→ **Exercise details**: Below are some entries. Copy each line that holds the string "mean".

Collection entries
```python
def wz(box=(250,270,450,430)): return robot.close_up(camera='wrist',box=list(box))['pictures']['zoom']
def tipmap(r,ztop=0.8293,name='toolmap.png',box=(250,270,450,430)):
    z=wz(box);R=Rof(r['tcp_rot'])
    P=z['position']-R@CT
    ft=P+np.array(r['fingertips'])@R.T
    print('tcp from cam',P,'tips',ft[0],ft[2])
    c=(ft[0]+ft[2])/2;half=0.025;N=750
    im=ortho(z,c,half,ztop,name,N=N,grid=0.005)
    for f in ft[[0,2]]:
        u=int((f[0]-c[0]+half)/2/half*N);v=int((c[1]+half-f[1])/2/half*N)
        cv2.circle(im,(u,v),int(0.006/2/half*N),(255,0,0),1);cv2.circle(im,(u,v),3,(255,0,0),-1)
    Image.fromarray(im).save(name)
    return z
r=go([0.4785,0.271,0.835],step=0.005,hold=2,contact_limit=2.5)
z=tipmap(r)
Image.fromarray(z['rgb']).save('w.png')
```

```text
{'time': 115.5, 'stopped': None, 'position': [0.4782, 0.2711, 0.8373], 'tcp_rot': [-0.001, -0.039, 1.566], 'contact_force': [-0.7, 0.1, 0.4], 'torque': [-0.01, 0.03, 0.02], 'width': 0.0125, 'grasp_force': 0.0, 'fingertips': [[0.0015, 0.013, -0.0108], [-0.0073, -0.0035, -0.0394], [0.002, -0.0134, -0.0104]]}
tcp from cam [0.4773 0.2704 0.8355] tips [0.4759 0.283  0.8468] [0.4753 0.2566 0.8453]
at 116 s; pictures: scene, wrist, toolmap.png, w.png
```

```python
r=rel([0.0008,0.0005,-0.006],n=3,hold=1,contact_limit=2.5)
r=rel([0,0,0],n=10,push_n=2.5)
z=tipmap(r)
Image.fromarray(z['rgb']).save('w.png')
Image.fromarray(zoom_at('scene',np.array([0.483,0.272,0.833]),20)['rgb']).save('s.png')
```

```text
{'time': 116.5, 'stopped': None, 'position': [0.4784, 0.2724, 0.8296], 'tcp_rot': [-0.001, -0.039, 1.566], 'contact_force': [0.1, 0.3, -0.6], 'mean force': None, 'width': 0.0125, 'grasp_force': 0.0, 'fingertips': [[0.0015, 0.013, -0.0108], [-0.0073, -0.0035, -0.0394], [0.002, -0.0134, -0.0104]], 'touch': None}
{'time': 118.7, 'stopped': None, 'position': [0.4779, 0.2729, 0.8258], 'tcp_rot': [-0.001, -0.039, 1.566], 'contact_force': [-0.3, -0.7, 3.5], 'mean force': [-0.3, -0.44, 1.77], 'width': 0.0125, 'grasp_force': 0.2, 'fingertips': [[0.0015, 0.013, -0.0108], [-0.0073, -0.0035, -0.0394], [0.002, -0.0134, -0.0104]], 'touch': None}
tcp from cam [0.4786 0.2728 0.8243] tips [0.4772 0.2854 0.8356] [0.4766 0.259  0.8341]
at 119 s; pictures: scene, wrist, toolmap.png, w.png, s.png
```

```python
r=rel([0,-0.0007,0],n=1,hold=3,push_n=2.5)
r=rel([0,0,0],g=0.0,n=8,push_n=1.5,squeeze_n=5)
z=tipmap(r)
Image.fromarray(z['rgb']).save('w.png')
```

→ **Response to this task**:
{'time': 116.5, 'stopped': None, 'position': [0.4784, 0.2724, 0.8296], 'tcp_rot': [-0.001, -0.039, 1.566], 'contact_force': [0.1, 0.3, -0.6], 'mean force': None, 'width': 0.0125, 'grasp_force': 0.0, 'fingertips': [[0.0015, 0.013, -0.0108], [-0.0073, -0.0035, -0.0394], [0.002, -0.0134, -0.0104]], 'touch': None}
{'time': 118.7, 'stopped': None, 'position': [0.4779, 0.2729, 0.8258], 'tcp_rot': [-0.001, -0.039, 1.566], 'contact_force': [-0.3, -0.7, 3.5], 'mean force': [-0.3, -0.44, 1.77], 'width': 0.0125, 'grasp_force': 0.2, 'fingertips': [[0.0015, 0.013, -0.0108], [-0.0073, -0.0035, -0.0394], [0.002, -0.0134, -0.0104]], 'touch': None}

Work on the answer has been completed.